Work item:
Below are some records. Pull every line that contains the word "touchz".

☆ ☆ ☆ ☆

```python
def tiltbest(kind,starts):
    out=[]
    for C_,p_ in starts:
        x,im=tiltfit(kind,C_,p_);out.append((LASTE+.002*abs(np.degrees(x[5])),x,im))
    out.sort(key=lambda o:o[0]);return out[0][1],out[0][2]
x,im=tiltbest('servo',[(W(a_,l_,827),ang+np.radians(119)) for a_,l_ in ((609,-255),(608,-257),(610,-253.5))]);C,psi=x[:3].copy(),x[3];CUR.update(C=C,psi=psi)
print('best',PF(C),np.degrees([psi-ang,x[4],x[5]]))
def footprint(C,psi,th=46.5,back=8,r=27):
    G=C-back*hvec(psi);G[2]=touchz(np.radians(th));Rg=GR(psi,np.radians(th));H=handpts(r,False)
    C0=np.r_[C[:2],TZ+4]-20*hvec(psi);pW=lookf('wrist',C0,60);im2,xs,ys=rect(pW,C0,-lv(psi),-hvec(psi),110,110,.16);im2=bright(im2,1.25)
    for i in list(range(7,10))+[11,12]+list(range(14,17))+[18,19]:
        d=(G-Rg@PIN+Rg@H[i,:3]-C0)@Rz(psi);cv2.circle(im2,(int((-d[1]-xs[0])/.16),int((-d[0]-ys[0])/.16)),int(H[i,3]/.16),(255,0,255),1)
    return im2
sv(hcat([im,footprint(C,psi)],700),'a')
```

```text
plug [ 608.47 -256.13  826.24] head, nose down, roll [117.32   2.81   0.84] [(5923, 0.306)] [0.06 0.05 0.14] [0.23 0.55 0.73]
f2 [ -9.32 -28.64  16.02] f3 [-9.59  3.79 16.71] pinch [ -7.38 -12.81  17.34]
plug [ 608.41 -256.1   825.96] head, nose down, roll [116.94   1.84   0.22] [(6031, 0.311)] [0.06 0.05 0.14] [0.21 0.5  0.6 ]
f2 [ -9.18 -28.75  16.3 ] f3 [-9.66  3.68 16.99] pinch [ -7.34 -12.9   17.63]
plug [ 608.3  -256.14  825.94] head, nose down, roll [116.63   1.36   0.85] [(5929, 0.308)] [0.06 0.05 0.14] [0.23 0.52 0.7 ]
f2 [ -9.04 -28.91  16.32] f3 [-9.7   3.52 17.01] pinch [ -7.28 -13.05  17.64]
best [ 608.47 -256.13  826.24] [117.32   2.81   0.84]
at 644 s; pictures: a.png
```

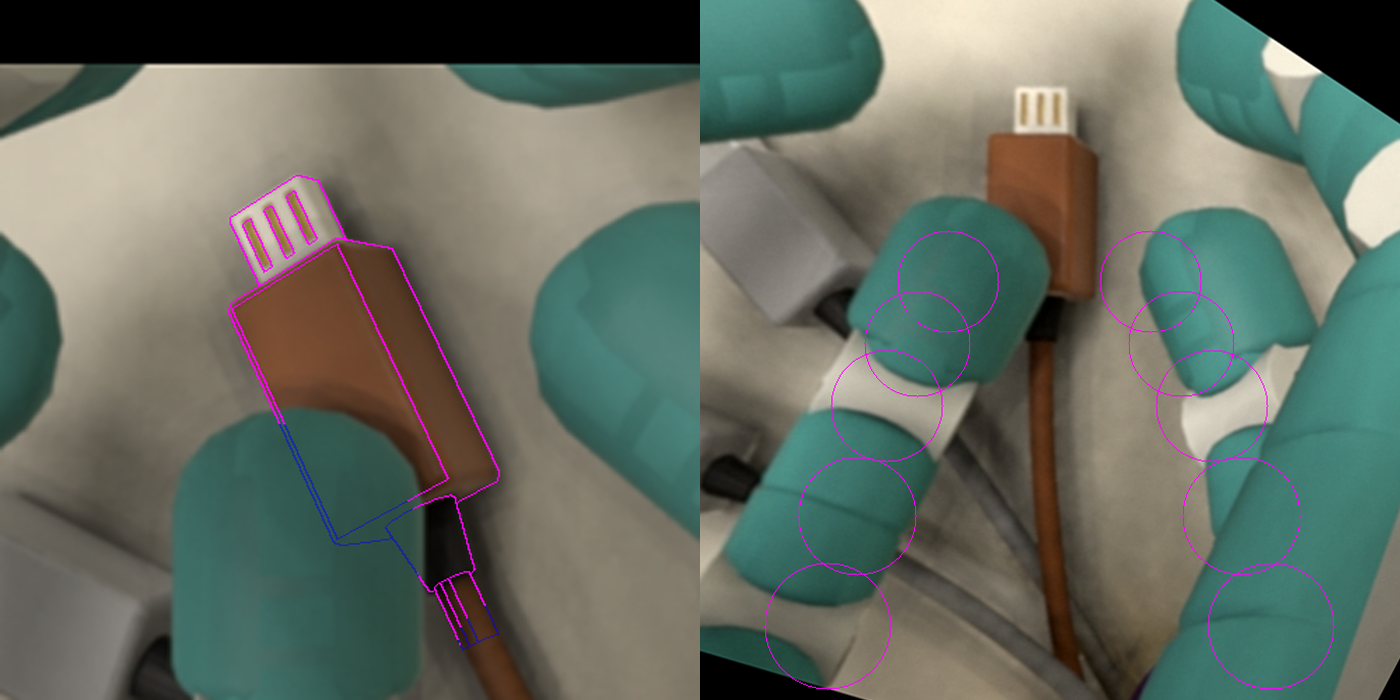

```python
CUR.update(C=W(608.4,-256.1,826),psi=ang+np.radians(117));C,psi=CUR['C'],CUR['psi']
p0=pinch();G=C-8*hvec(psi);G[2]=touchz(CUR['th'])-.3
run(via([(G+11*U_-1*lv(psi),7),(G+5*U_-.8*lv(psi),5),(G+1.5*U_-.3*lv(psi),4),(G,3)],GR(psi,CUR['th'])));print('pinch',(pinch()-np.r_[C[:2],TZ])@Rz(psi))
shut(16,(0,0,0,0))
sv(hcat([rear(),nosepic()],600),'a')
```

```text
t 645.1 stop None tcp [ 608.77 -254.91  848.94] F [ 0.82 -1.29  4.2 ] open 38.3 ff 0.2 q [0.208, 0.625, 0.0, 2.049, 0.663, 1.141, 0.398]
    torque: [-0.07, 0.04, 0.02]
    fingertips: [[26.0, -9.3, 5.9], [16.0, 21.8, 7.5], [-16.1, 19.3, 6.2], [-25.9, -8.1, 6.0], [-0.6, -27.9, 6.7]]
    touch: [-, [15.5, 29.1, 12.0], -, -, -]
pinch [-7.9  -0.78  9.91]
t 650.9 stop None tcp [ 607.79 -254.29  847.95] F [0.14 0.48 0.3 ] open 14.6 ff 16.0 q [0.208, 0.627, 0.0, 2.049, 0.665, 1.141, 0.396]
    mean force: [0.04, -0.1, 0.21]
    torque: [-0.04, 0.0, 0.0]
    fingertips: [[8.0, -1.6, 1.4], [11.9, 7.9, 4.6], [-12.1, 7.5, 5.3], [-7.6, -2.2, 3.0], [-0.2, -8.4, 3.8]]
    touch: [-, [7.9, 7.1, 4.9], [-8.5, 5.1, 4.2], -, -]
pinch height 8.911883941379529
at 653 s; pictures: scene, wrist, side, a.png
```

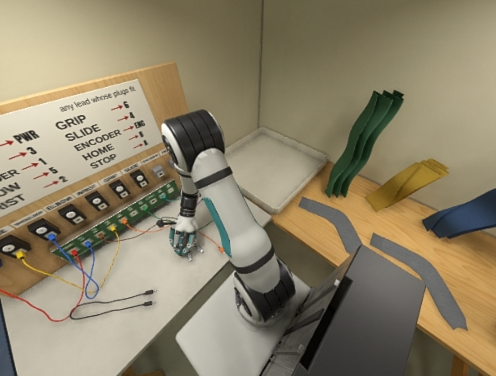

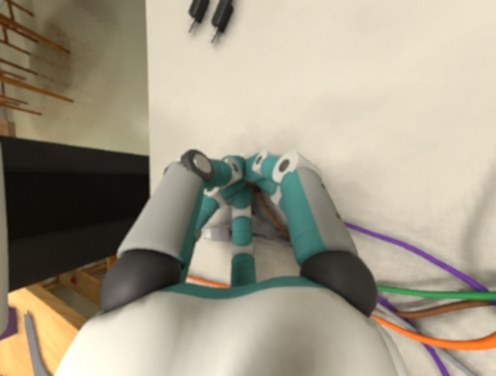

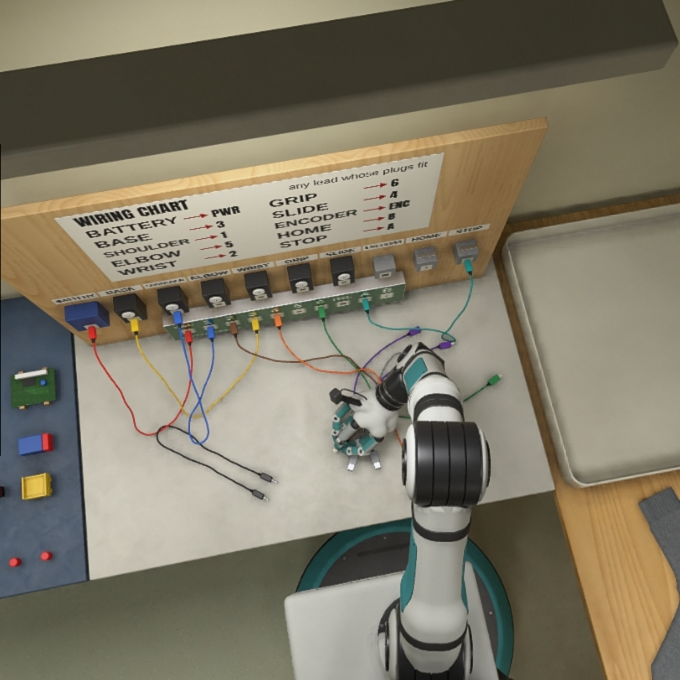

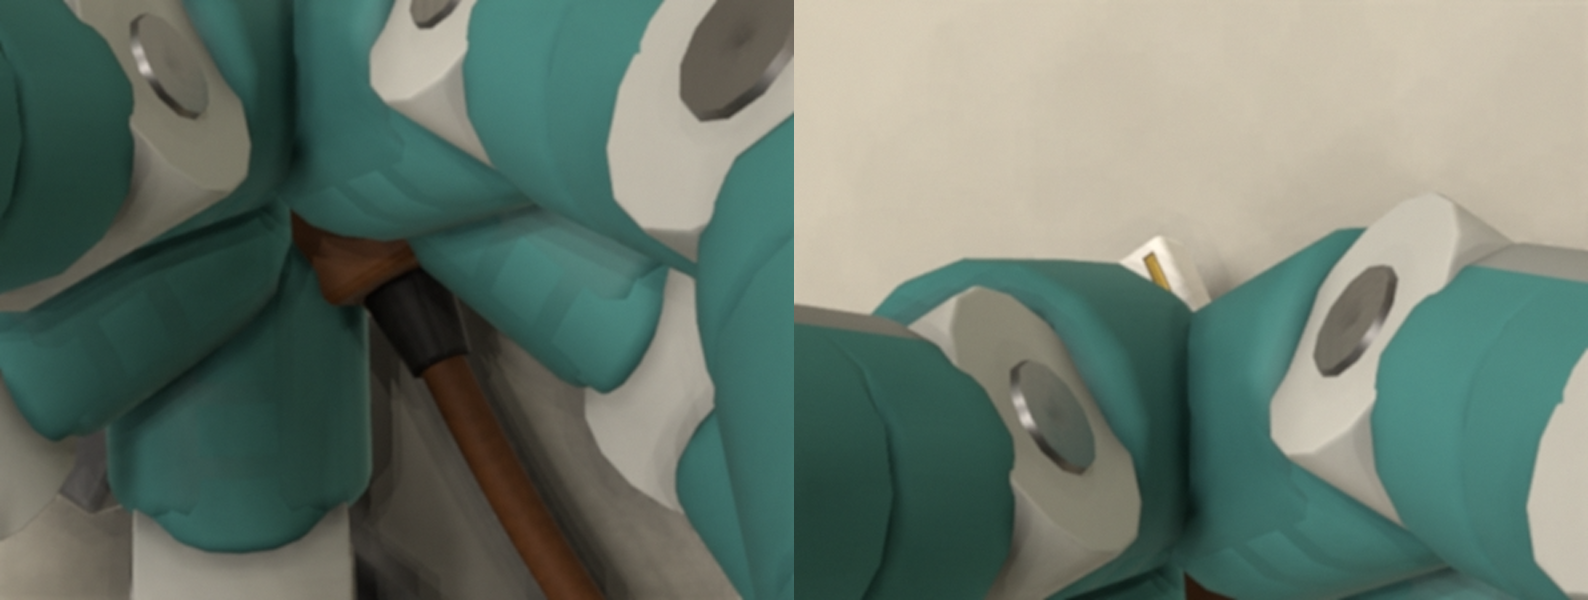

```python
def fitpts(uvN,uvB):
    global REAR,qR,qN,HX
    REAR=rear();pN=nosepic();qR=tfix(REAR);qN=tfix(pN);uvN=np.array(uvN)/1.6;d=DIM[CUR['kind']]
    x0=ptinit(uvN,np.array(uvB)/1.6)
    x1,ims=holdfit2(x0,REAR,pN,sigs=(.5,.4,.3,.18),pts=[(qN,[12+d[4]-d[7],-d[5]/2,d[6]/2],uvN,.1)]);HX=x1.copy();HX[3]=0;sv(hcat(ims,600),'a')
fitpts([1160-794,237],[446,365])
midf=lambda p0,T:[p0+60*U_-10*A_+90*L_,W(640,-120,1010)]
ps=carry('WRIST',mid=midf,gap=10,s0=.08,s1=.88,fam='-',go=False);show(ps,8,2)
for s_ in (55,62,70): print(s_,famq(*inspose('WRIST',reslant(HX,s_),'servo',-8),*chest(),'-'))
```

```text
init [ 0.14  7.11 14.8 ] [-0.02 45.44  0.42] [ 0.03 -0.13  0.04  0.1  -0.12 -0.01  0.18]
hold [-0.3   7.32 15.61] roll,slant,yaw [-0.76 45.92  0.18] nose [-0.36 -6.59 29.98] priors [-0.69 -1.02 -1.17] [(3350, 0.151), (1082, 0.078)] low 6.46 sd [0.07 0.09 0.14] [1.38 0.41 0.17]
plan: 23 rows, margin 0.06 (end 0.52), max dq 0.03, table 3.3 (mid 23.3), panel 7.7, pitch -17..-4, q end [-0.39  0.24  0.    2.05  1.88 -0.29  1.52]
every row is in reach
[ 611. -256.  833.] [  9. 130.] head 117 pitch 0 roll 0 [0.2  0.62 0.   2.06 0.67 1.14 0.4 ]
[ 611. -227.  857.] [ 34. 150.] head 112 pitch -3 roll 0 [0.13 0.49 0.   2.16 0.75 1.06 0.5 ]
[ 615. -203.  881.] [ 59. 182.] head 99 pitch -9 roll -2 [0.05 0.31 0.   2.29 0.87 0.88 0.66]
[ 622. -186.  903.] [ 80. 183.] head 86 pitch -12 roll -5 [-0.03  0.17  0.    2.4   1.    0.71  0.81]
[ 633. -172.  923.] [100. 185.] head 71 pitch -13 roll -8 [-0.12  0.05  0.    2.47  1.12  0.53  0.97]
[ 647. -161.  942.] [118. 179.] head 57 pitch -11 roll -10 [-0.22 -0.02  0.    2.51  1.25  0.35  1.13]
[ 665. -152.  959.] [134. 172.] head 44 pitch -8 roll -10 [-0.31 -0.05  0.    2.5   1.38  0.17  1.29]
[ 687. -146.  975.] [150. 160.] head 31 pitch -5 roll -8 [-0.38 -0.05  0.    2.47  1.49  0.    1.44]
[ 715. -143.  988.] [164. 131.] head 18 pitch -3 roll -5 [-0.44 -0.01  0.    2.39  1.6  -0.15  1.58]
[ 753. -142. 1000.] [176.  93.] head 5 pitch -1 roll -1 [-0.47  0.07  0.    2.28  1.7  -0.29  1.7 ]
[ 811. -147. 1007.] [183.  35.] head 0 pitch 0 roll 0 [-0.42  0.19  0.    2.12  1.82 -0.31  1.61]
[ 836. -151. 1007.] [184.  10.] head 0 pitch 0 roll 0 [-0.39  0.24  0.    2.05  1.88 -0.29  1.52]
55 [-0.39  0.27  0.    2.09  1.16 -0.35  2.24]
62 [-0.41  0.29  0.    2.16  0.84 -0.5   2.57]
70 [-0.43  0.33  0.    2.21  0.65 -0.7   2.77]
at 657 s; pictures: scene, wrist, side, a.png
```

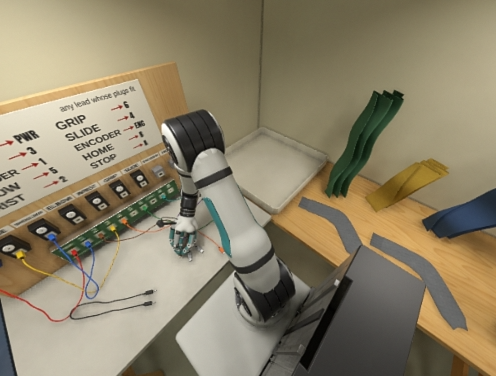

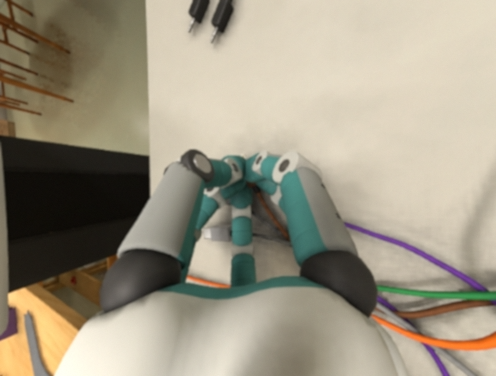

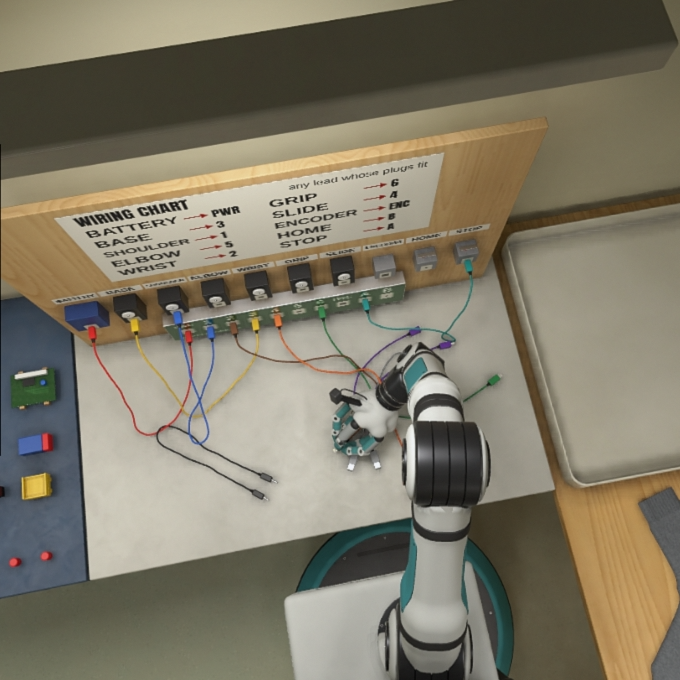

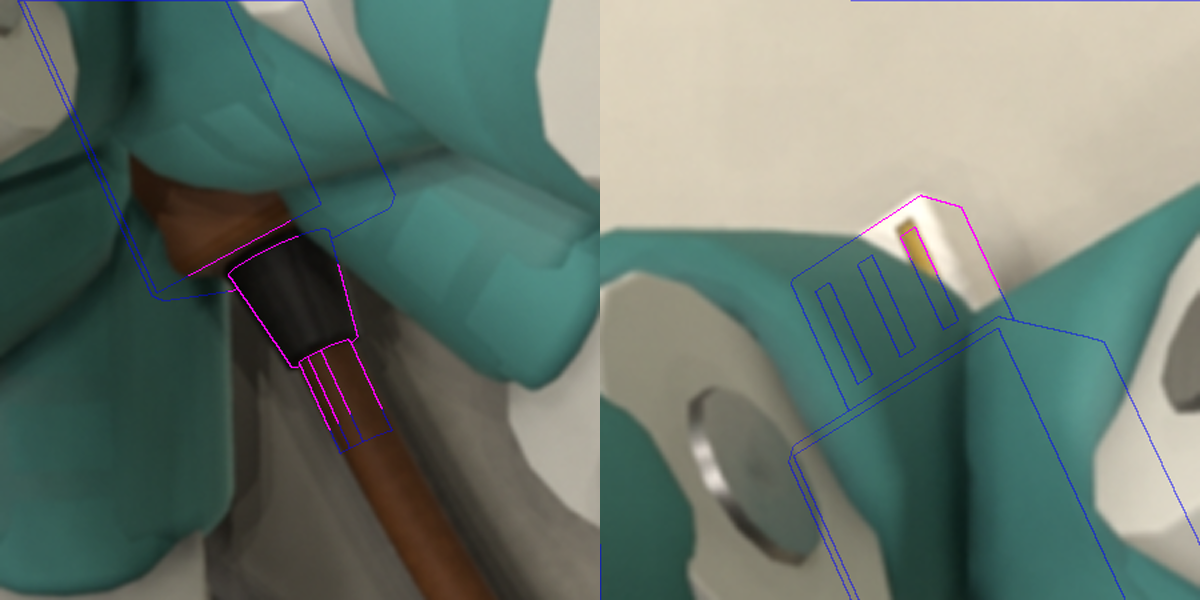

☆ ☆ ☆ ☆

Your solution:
    G=C-back*hvec(psi);G[2]=touchz(np.radians(th));Rg=GR(psi,np.radians(th));H=handpts(r,False)
p0=pinch();G=C-8*hvec(psi);G[2]=touchz(CUR['th'])-.3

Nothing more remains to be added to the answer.